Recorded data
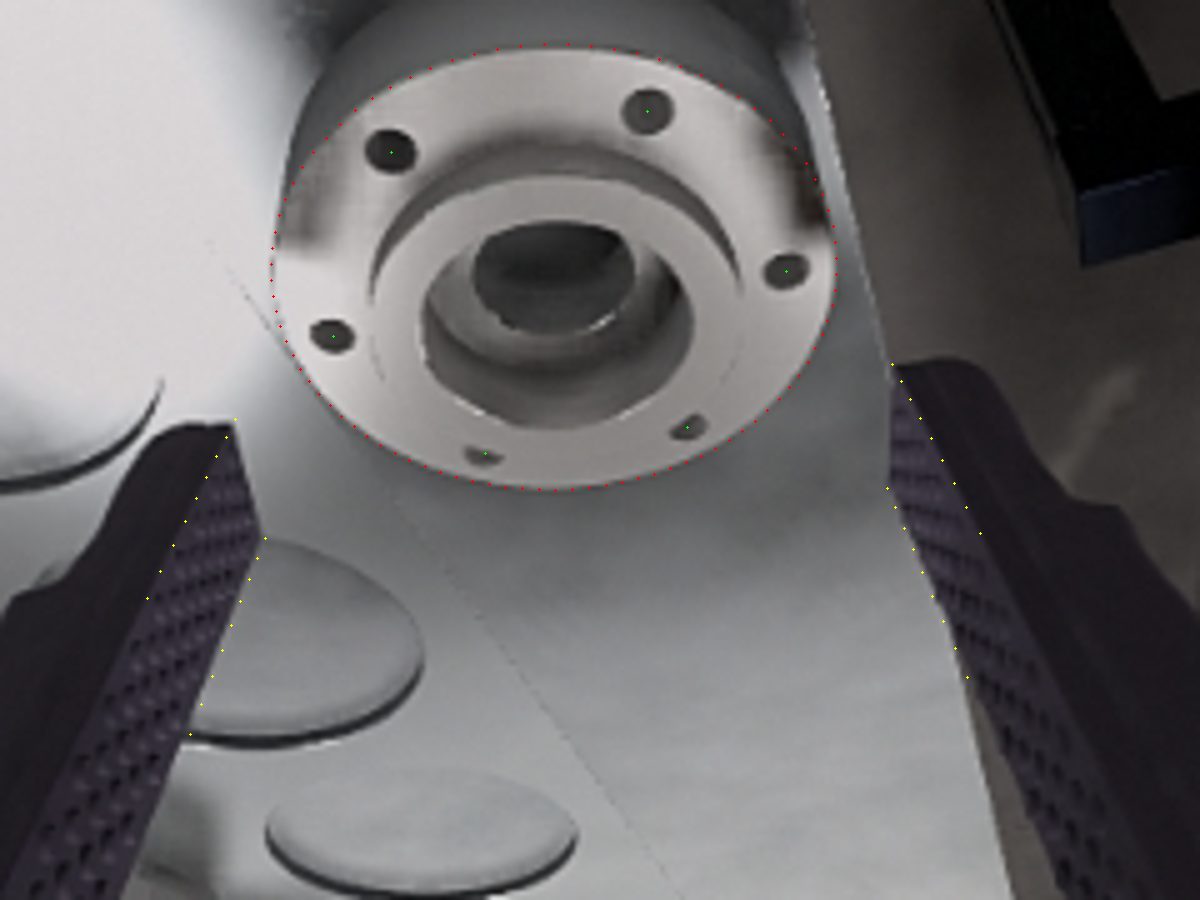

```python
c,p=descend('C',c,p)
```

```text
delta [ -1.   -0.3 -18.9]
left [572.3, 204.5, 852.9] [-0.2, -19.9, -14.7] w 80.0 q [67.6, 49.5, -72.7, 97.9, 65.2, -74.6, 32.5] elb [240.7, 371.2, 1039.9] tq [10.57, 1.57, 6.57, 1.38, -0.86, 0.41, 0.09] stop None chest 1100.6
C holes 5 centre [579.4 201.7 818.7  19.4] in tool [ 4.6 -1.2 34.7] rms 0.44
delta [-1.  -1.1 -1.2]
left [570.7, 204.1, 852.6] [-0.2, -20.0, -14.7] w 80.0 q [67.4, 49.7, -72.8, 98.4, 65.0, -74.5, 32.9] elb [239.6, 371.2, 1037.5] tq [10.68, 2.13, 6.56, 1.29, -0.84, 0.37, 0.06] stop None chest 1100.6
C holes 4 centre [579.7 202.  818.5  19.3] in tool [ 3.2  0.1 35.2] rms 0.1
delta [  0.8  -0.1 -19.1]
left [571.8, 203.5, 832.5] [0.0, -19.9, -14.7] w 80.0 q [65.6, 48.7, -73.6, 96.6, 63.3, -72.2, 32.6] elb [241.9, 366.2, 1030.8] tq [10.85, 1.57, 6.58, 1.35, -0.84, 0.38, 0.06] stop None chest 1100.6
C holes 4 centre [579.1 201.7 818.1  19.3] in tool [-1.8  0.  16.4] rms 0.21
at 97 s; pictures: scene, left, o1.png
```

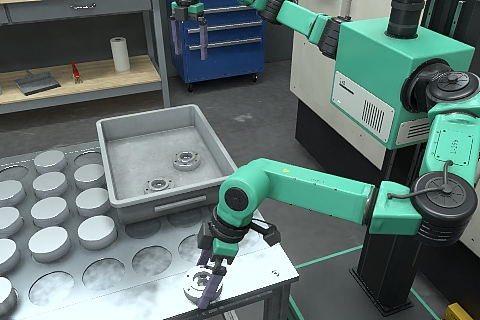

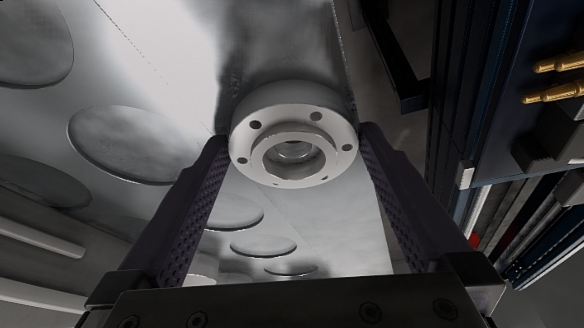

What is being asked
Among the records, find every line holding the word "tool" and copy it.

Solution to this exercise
C holes 5 centre [579.4 201.7 818.7  19.4] in tool [ 4.6 -1.2 34.7] rms 0.44
C holes 4 centre [579.7 202.  818.5  19.3] in tool [ 3.2  0.1 35.2] rms 0.1
C holes 4 centre [579.1 201.7 818.1  19.3] in tool [-1.8  0.  16.4] rms 0.21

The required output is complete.